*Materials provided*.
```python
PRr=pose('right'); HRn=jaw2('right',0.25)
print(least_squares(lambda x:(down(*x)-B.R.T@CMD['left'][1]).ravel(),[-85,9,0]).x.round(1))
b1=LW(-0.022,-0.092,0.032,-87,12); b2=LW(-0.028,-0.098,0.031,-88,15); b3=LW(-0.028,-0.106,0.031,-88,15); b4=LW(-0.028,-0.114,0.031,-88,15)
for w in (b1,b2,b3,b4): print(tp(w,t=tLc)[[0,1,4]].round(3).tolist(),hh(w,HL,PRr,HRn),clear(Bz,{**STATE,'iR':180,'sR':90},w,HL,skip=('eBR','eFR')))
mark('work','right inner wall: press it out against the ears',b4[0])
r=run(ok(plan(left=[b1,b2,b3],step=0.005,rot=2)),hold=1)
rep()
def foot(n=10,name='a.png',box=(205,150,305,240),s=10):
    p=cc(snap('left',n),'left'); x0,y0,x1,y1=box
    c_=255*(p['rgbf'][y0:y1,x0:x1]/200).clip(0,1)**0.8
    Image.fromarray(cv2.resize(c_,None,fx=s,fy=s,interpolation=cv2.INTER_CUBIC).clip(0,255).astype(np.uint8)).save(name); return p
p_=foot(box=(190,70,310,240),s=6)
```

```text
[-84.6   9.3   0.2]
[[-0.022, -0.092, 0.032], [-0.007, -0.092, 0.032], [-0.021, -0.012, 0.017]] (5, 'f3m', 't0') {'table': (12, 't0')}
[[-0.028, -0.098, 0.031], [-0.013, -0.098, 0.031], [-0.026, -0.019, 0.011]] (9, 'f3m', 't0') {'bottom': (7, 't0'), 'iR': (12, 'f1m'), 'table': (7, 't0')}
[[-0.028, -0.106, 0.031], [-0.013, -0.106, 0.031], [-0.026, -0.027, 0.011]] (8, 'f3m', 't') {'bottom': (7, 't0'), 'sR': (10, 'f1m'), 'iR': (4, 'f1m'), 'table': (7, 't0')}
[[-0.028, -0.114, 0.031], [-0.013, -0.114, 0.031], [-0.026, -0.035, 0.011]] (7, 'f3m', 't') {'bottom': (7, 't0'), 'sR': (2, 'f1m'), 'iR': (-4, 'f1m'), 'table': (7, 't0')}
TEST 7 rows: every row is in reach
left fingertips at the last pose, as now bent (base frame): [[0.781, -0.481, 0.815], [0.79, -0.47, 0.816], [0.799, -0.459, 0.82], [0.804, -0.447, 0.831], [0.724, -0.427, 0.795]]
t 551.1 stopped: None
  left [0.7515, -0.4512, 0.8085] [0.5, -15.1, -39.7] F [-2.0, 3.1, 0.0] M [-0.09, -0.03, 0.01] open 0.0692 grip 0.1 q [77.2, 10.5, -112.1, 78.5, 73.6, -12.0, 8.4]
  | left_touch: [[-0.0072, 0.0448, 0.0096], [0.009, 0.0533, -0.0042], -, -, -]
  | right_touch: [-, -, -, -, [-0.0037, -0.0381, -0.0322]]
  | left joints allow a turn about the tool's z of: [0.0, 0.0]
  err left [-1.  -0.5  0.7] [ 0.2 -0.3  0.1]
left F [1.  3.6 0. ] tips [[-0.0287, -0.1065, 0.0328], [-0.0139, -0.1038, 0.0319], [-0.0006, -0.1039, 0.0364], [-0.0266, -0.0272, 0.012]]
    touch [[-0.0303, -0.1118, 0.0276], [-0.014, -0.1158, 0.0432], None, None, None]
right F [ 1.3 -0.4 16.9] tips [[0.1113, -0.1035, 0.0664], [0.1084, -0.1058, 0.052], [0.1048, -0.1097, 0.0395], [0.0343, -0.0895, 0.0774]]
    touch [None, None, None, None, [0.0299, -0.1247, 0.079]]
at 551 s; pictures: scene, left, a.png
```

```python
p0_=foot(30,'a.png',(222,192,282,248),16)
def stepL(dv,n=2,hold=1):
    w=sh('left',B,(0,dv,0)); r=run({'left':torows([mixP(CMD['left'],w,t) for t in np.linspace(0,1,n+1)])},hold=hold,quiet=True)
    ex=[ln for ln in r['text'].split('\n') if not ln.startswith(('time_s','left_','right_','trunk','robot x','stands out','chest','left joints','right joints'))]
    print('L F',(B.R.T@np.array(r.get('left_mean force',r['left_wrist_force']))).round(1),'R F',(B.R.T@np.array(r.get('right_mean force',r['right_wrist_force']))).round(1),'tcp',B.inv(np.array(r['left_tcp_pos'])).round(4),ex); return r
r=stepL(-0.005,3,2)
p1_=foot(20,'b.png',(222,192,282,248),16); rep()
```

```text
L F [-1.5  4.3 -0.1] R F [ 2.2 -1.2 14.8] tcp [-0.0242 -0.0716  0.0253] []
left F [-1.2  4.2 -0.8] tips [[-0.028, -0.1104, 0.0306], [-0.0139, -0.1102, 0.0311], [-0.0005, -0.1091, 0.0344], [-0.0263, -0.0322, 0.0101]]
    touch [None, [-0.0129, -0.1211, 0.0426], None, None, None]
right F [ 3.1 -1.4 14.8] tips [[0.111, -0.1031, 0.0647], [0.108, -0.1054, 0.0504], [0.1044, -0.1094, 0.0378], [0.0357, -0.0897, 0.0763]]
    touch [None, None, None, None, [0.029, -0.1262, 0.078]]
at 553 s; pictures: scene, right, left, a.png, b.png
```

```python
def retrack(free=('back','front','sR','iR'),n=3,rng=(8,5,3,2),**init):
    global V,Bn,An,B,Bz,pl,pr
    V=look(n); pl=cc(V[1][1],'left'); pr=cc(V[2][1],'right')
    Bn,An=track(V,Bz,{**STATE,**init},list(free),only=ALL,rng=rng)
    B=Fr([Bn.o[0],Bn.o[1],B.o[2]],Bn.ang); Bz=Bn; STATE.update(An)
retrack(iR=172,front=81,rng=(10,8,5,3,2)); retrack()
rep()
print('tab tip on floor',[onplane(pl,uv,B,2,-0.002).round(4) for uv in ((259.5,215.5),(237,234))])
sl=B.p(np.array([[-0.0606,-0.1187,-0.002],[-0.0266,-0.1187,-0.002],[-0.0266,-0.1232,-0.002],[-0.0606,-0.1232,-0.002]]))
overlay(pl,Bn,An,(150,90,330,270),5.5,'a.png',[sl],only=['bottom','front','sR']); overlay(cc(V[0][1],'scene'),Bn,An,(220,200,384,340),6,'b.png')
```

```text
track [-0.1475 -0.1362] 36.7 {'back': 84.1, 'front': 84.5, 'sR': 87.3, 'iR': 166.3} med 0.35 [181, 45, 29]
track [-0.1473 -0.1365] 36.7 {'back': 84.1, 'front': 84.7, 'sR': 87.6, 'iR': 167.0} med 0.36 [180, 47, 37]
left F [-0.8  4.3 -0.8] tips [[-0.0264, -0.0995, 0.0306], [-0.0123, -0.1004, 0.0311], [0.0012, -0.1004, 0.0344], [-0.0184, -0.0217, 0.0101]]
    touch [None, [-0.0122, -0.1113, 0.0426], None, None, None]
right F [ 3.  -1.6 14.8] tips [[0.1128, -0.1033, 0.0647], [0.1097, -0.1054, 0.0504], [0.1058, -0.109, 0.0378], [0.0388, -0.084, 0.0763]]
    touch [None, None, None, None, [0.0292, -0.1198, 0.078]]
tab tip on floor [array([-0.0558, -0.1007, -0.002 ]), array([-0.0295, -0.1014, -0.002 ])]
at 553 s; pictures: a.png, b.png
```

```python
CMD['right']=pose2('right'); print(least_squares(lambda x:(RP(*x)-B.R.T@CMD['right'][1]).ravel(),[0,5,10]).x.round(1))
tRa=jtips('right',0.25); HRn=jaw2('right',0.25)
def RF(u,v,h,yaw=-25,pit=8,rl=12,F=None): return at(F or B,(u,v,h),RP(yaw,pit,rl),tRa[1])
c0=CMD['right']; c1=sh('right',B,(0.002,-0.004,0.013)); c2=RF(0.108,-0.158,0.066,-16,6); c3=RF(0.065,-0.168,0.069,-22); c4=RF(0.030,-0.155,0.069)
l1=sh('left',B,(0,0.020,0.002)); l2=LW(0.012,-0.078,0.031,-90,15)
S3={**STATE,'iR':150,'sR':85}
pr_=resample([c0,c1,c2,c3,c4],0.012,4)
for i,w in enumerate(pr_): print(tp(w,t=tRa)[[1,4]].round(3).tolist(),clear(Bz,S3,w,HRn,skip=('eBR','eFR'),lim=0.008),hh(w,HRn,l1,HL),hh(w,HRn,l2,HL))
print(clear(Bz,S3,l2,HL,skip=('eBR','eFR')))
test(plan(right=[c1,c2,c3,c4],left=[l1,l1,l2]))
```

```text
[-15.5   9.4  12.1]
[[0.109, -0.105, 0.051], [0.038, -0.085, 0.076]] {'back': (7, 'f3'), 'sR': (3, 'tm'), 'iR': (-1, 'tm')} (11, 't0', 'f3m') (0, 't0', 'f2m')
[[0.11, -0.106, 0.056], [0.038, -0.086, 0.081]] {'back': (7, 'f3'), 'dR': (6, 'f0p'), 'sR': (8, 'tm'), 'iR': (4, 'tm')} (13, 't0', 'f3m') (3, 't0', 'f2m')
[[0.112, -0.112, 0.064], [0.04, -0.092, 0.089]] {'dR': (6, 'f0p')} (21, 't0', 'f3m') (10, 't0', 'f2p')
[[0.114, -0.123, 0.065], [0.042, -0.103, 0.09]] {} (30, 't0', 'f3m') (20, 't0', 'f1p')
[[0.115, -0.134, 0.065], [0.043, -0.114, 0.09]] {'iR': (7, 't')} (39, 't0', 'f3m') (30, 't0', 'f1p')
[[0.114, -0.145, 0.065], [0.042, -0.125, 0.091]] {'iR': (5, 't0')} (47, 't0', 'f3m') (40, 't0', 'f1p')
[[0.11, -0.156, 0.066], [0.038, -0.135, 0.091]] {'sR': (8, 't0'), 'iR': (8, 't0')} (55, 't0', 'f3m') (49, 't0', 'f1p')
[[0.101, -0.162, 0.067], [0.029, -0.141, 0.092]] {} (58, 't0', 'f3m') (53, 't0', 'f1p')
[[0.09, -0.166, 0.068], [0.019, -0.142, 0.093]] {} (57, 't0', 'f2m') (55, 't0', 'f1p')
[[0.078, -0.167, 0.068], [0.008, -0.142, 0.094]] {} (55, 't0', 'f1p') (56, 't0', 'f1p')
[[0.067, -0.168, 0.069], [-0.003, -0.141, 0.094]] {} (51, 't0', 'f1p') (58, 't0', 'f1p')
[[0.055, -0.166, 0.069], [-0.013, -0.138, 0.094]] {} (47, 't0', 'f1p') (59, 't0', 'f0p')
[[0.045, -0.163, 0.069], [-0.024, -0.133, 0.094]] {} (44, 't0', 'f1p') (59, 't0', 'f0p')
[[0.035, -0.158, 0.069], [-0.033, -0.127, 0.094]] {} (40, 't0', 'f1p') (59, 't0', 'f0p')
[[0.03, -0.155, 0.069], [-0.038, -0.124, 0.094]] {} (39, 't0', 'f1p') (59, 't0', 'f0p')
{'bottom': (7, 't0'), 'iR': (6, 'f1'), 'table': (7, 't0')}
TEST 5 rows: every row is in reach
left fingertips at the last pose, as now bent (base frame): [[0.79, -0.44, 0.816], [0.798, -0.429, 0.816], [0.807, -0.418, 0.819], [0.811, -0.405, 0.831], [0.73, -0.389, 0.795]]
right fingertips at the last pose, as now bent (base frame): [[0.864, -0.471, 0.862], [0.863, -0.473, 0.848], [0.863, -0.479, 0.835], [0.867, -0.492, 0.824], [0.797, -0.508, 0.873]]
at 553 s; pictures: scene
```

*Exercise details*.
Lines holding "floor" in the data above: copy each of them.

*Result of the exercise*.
print('tab tip on floor',[onplane(pl,uv,B,2,-0.002).round(4) for uv in ((259.5,215.5),(237,234))])
tab tip on floor [array([-0.0558, -0.1007, -0.002 ]), array([-0.0295, -0.1014, -0.002 ])]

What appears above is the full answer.